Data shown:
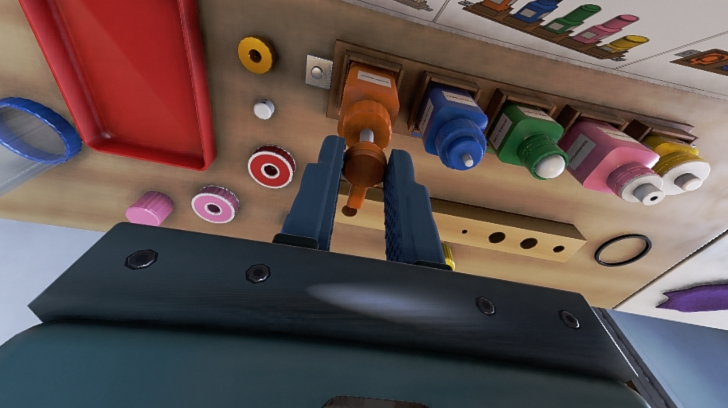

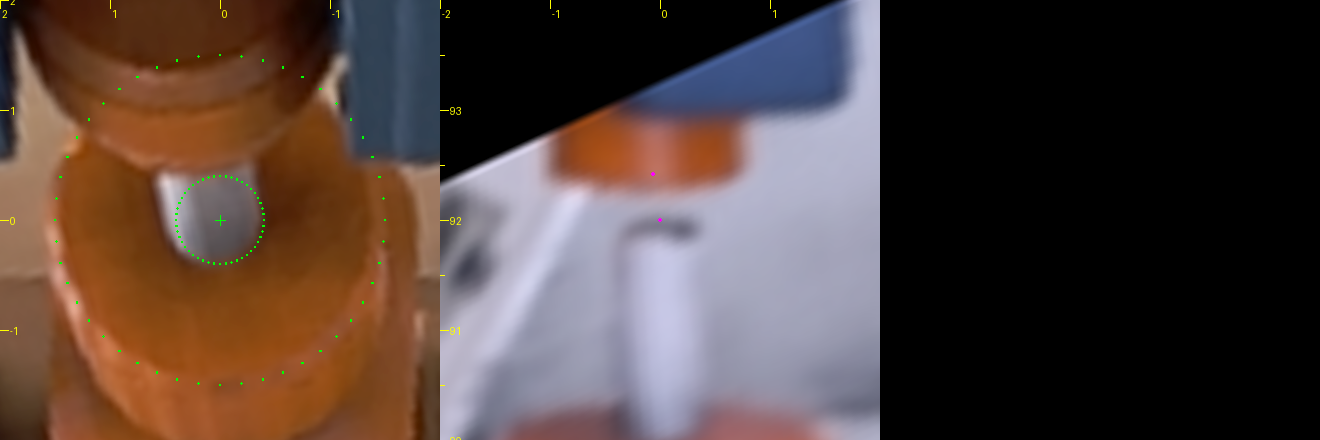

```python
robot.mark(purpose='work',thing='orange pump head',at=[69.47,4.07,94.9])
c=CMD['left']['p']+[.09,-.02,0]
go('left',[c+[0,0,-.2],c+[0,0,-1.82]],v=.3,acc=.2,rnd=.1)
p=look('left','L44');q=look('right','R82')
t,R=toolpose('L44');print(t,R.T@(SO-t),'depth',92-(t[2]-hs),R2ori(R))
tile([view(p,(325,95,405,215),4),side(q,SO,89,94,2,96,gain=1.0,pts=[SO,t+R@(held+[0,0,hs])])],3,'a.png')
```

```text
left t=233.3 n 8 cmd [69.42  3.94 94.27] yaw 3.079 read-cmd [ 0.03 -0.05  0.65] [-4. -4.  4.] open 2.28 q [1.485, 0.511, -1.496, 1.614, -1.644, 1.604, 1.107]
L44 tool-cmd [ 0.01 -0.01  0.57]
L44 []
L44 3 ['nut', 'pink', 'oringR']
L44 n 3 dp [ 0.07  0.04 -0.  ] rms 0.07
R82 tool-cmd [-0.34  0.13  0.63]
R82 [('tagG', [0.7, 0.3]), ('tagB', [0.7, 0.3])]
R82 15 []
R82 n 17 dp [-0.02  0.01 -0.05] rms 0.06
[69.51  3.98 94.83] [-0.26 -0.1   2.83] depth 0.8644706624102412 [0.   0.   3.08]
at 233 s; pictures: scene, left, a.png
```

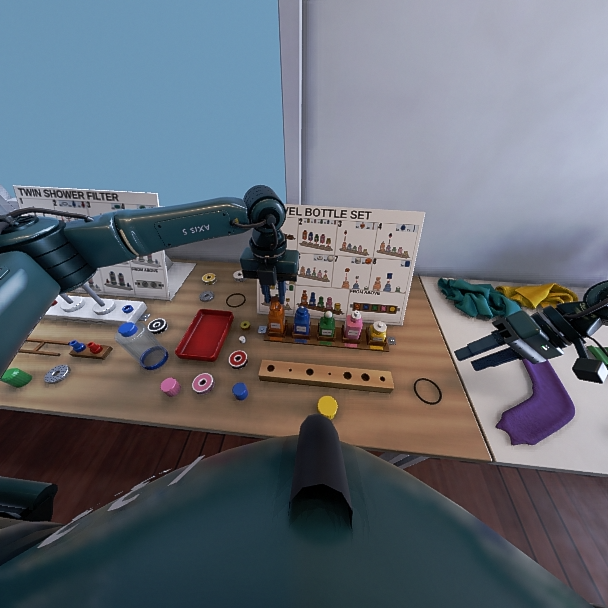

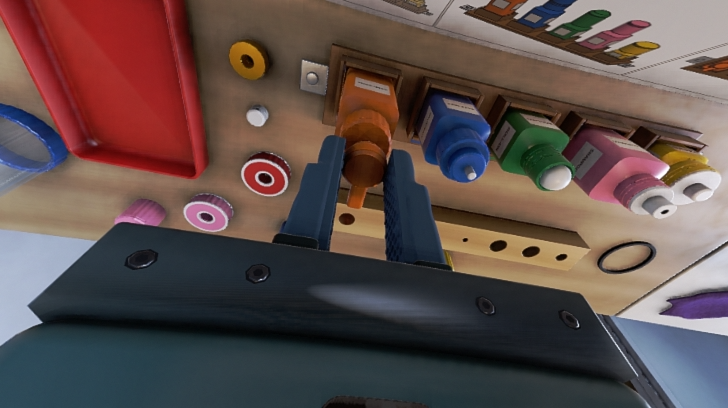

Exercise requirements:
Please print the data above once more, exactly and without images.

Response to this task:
```python
robot.mark(purpose='work',thing='orange pump head',at=[69.47,4.07,94.9])
c=CMD['left']['p']+[.09,-.02,0]
go('left',[c+[0,0,-.2],c+[0,0,-1.82]],v=.3,acc=.2,rnd=.1)
p=look('left','L44');q=look('right','R82')
t,R=toolpose('L44');print(t,R.T@(SO-t),'depth',92-(t[2]-hs),R2ori(R))
tile([view(p,(325,95,405,215),4),side(q,SO,89,94,2,96,gain=1.0,pts=[SO,t+R@(held+[0,0,hs])])],3,'a.png')
```

```text
left t=233.3 n 8 cmd [69.42  3.94 94.27] yaw 3.079 read-cmd [ 0.03 -0.05  0.65] [-4. -4.  4.] open 2.28 q [1.485, 0.511, -1.496, 1.614, -1.644, 1.604, 1.107]
L44 tool-cmd [ 0.01 -0.01  0.57]
L44 []
L44 3 ['nut', 'pink', 'oringR']
L44 n 3 dp [ 0.07  0.04 -0.  ] rms 0.07
R82 tool-cmd [-0.34  0.13  0.63]
R82 [('tagG', [0.7, 0.3]), ('tagB', [0.7, 0.3])]
R82 15 []
R82 n 17 dp [-0.02  0.01 -0.05] rms 0.06
[69.51  3.98 94.83] [-0.26 -0.1   2.83] depth 0.8644706624102412 [0.   0.   3.08]
at 233 s; pictures: scene, left, a.png
```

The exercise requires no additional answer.